Settimana volatile per i Mercati: saliscendi delle Borse, tassi in salita
MERCATO AZIONARIO
Settimana di volatilità per le borse in un’ottava dove si sono addensate notizie provenienti da diverse aree geografiche: da un lato il continente asiatico con l’affaire China Evergrande, dall’altra il newsflow legato alla riunione periodica della banca centrale americana. E’ stato soprattutto il primo tema a portare della volatilità sui mercati azionari, con l’indice S&P 500 che, dal top di quota 4.550, in circa tre settimane, ha stornato di circa il 5% (minimo a 4.306).
La sollecitazione dei supporti classifica quindi, per il momento, lo storno sulla falsariga di quanto avvenuto nei mesi scorsi, andando a correggere una parte di quanto realizzato con il recente andamento positivo.
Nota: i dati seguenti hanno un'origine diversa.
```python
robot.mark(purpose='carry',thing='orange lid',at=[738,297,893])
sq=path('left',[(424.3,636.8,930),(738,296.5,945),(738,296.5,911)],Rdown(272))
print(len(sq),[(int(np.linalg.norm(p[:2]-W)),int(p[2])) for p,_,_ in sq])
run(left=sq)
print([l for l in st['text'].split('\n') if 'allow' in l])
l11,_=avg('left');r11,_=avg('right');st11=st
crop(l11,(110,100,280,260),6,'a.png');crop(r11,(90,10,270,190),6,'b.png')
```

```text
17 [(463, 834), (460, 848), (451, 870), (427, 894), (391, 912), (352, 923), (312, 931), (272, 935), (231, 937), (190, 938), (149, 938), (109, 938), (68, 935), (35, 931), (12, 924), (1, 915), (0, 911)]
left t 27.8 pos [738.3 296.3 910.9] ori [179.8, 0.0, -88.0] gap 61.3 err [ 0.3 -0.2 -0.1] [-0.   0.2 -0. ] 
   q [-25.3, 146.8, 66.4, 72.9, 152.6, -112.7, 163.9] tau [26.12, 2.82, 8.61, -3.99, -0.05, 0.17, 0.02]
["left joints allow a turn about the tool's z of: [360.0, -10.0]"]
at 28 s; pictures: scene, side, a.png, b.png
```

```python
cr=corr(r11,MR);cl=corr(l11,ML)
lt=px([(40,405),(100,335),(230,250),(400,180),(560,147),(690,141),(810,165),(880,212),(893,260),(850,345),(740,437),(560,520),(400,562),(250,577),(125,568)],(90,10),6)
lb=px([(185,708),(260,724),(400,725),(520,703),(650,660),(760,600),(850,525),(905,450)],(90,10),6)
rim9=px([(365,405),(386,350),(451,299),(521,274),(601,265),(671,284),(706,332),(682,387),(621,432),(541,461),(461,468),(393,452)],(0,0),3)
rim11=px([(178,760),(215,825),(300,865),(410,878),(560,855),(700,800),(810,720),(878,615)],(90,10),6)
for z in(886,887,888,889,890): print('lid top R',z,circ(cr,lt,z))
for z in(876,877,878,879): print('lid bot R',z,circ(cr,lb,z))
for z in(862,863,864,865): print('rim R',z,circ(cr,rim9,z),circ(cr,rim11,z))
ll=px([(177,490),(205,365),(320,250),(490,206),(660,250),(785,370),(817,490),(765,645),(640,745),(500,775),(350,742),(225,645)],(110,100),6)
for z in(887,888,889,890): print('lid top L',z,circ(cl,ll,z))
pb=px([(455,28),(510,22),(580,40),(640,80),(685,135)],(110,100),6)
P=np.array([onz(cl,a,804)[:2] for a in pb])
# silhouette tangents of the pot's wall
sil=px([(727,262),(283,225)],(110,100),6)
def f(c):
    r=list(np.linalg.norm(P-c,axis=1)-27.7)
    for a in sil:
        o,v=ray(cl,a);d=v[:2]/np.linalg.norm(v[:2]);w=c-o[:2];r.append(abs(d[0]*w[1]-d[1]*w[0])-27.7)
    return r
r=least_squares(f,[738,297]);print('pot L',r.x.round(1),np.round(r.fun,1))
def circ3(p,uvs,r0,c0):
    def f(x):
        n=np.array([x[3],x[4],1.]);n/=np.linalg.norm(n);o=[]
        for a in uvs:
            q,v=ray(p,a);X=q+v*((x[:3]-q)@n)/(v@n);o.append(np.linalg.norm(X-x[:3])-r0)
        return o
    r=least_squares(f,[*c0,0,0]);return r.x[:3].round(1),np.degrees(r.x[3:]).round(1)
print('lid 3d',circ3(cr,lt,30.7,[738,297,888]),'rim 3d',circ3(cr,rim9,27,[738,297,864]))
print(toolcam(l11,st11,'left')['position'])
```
Dalla Cina le notizie arrivate via via sui mercati hanno effettivamente avuto un impatto che era già stato anticipato nelle chiusure deboli del venerdì precedente a Wall Street. Nella prima seduta della settimana, infatti, gli operatori si sono resi conto del rischio concreto di una implosione del colosso immobiliare Evergrande e dei suoi 300 miliardi di debiti da onorare.
Le flessioni del mercato azionario sono diventate più marcate soprattutto per i timori di riflessi ad effetto “domino”, con un disordinato dispiegarsi degli eventi (in Cina ma anche in Europa e negli USA). Pechino, da parte sua, ha fatto capire che non vi sarà un salvataggio totale della società in difficoltà, ma ha deciso comunque di intervenire, iniettando nel sistema ingenti tranche di liquidità. La sorte di Evergrande non è decisa: saltata la cedola su una esposizione di debito (offshore), vi sono altri 30 giorni per evitare l’ufficiale dichiarazione di default. Il comportamento di Pechino è coerente con quello degli ultimi mesi: far capire che il progetto di sviluppo capitalistico Made in China non prevede fonti di potenziali crisi finanziarie future, a costo di sacrificare la crescita di breve termine. Da rimarcare che Pechino cercherà di tutelare al massimo il retail (i compratori di case) ma con un atteggiamento invece molto più severo verso speculatori e investitori esteri.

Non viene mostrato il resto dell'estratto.